Baca berita tanpa iklan. Gabung Kompas.com+
Untar untuk Indonesia
Akademisi

Platform akademisi Universitas Tarumanagara guna menyebarluaskan atau diseminasi hasil riset terkini kepada khalayak luas untuk membangun Indonesia yang lebih baik.

Senjakala Bisnis Toko Buku

Kompas.com - 30/05/2023, 08:45 WIB
Anda bisa menjadi kolumnis !
Kriteria (salah satu): akademisi, pekerja profesional atau praktisi di bidangnya, pengamat atau pemerhati isu-isu strategis, ahli/pakar di bidang tertentu, budayawan/seniman, aktivis organisasi nonpemerintah, tokoh masyarakat, pekerja di institusi pemerintah maupun swasta, mahasiswa S2 dan S3. Cara daftar baca di sini

Oleh: Frangky Selamat*

TOKO buku yang menempati dua ruko gandeng di tengah kompleks perumahan ternyata mengundang pengunjung untuk datang. Anak-anak sekolah dengan orangtua pendamping membeli berbagai pernak-pernik kebutuhan belajar.

Walaupun tidak sampai membludak, jumlah penjualan harian tampaknya masih dapat memenuhi jumlah minimal. Setidaknya masih dapat menutup biaya operasional meski tidak sampai memperoleh laba besar.

Sebelum pandemi hadir pada 2020, kondisi toko buku ini jauh lebih ramai daripada sekarang. Kondisi proses pembelajaran di sekolah yang telah berangsur normal mendorong operasional toko kembali bergairah.

Dengan jumlah karyawan yang berkurang ketimbang sebelum pandemi, harapan untuk kembali pulih demikian besar.

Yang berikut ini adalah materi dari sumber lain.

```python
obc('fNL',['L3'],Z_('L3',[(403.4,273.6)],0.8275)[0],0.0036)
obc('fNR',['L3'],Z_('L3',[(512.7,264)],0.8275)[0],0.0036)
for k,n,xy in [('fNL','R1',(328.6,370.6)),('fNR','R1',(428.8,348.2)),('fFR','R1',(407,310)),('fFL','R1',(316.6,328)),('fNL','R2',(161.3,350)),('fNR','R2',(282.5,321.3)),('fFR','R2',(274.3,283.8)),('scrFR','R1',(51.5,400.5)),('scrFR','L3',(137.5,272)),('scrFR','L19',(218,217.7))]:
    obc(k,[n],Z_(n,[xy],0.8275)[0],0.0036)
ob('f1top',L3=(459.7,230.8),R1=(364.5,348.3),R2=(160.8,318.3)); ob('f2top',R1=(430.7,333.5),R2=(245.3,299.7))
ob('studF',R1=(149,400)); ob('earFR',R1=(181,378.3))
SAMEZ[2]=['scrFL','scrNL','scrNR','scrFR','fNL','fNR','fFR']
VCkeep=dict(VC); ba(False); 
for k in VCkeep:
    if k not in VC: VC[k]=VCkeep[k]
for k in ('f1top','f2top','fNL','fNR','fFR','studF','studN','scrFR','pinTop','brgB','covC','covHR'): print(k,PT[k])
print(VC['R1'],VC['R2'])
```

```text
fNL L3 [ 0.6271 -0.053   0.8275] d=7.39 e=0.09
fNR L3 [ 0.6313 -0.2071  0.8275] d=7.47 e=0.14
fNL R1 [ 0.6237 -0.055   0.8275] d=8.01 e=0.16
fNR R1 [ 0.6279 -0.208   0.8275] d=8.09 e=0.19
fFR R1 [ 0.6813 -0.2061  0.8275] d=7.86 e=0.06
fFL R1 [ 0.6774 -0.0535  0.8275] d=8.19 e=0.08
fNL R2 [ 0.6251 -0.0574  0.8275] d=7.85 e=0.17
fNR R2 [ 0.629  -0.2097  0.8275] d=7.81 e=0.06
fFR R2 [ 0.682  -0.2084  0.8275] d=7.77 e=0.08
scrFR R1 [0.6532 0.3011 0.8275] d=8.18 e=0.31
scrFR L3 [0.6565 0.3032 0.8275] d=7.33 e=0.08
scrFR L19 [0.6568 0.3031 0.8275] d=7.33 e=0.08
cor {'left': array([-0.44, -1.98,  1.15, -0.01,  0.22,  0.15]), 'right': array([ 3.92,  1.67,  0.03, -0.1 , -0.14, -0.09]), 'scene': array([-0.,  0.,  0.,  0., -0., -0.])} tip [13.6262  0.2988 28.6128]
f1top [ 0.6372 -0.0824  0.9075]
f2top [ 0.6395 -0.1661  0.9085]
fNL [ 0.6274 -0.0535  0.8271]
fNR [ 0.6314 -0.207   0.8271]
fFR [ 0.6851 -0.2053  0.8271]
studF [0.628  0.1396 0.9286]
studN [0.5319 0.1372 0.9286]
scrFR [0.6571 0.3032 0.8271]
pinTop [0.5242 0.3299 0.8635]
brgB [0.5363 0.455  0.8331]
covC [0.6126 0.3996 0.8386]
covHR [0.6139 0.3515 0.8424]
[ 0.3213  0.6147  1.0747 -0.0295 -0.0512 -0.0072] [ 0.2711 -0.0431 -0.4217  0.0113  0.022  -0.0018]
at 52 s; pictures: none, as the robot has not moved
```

Ketika ramai dalam pemberitaan salah satu toko buku legendaris akan menutup seluruh gerainya hingga akhir tahun ini, eksistensi toko buku kecil di tengah perumahan tentu menjadi menarik perhatian.

Saat orang berpikir bahwa bisnis toko buku akan punah, ternyata masih ada ceruk pasar yang membuat bisnis ini dapat terus bertahan.

Faktor penentu

Setidaknya ada lima faktor yang membuat toko buku ini masih bertahan. Pertama, lokasi.

Lokasi toko buku ini di tengah kompleks perumahan kelas menengah yang dihuni oleh keluarga muda yang masih memiliki anak sekolah, dari tingkat taman kanak-kanak hingga sekolah menengah.

Karena banyak anak sekolah, maka juga terdapat sejumlah sekolah di sekitar toko buku. Wajarnya anak sekolah, selalu ada saja barang-barang terkait keperluan pendidikan yang dapat dibeli.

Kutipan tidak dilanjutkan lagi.